Der Fliessweg ab der Quelle des den Tomasee durchfliessenden Rein da Tuma misst etwa 71 km bis zum Zusammenfluss von Vorder- und Hinterrhein. (Von dort aus sind es weitere rund 1160 Flusskilometer bis zur Mündung in die Nordsee.) Es gibt jedoch im Vorderrheingebiet einige längere Fliesswege zwischen Quelle und Zusammenfluss bei Reichenau:

  • etwa 76 km: Rein da Medel (Mittellauf auch Froda, Tessiner Oberlauf Reno di Medel genannt)
  • etwa 75 km: Rein da Maighels (Nebenfluss des Rein da Curnera)
  • etwa 74 km: Rein da Curnera
  • etwa 71 km: Rein da Tuma (mit Tomasee und wichtigstem Seezufluss)
  • etwa 71 km: Rein da Nalps
  • etwa 70 km: zwei von den Gebieten Puozas und Milez nahe dem Oberalppass herabkommende Quellbäche
  • etwa 70 km: der aus dem Val Val herunterkommende Quellarm Aua da Val, welcher in der Nähe des Punktes 2367 m unter eine Blockmoräne versickert und kurz darauf wieder über einem Felsband auftaucht
  • etwa 69,5 km: Aua da Urlaun, Zufluss des Rein da Tuma
Der Dischmabach im Dischma, mündungsfernster Quellbach des Hinterrheinsystems und Hauptquellbach des Alpenrheins

Etwas kürzer sind im allgemeinen die Fliesswege im Bereich des Hinterrheins:

  • etwa 72 km: Dischmabach
  • etwa 70 km: Flüelabach
  • etwa 64 km: Hinterrhein
  • etwa 64 km: Totalpbach (ehemaliger Landwasser-Quellast, fliesst in den Davoser See und wird nach Klosters turbiniert)
  • etwa 63 km: Julia
  • etwa 61 km: Madrischer Rhein
  • etwa 56 km: Albula-Quellarm Ava da Ravais-ch ab Bergün ostwärts
  • etwa 53 km: von den Crap Alv Laiets kommender Albula-Quellarm in der Nähe des Albula Passes

Der längste Quellarm sowohl des Vorderrheins, als auch des Rheins insgesamt, ist demnach der ca 7,5 km südlich vom Tomasee entspringende Reno di Medel, dessen Quelle und Oberlauf auf dem Gebiet der Tessiner Gemeinde Quinto westlich des Lukmanierpasses liegen.

Grösse der Einzugsgebiete

Das Einzugsgebiet des Vorderrheins umfasst 1.512 km², das des Hinterrheins (inklusive Albula und Landwasser) ist mit 1.693 km² nur wenig grösser. Die in Gewässern abfliessenden Teile des Niederschlags (Gebietsabflüsse) unterscheiden sich im Gebiet der Rheinquellflüsse untereinander nur wenig, so dass sich die Grössen der Teileinzugsgebiete annähernd in den Abflussmengen widerspiegeln und darum nicht separat betrachtet werden müssen.

Zusammenfassung

Insgesamt gesehen lässt sich im Quellgebiet des Rheins keine klare Hierarchie der Fliessgewässer feststellen. Die beiden Hauptsysteme, das Vorderrhein-System im Westen und das Hinterrhein-Albula-Landwasser-System im Süden und Osten unterscheiden sich nach Mündungsferne, Abflussmenge und Einzugsgebiet nur geringfügig.

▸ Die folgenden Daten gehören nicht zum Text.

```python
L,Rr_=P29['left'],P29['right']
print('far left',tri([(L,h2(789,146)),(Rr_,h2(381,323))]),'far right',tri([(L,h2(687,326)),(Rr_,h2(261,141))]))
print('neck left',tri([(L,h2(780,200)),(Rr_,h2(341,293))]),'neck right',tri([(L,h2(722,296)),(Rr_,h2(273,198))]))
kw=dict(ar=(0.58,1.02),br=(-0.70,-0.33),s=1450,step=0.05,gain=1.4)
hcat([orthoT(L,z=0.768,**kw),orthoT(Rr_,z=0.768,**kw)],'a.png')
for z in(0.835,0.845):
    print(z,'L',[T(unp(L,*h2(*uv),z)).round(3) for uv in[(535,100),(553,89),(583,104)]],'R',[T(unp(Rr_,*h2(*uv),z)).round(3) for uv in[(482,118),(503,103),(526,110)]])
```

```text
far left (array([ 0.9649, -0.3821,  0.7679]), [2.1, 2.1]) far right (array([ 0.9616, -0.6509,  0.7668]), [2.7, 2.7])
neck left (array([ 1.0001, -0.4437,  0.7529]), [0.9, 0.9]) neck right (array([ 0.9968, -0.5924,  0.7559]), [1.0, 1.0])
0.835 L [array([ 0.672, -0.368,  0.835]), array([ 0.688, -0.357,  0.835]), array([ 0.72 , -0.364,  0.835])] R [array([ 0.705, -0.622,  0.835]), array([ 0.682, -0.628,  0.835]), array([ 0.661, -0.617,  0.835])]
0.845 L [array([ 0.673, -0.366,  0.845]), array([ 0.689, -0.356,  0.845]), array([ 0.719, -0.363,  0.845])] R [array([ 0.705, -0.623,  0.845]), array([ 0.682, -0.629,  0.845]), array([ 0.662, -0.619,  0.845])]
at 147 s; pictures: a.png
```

Das oberste Vorderrheingebiet und das oberste Landwasser-System, also das westlichste und das östlichste Untersystem, weisen die Quellen mit den höchsten Mündungsfernen auf. Die Quelle des hydrologischen Hauptfliessweges läge nach obigen Ausführungen am östlichen Rand, im Tal des Dischmabaches.

Einzelnachweise

  1. Light Version des Atlas der Schweiz mit aufleuchtenden Flüssen
  2. a b Hydrologischer Atlas der Schweiz 2002, Tafel 5.4 Natürliche Abflüsse 1961–1980 (Ausschnitt)
  3. Die Messstandorte können auf der Homepage des BAFU festgestellt und beobachtet werden: [1].
  4. Wikipedia Hochrhein, aufgerufen am 25. Sept. 2011
  5. Verbreitet ist die Längenangabe von 1324 km. Es ist jedoch unklar, ob diese Angabe vom Lai da Tuma aus gilt; falsch ist sie auf jeden Fall, da anscheinend durch einen Zahlendreher entstanden – der Rhein misst in seiner Länge ca. 1230 km (und nicht 1320 km).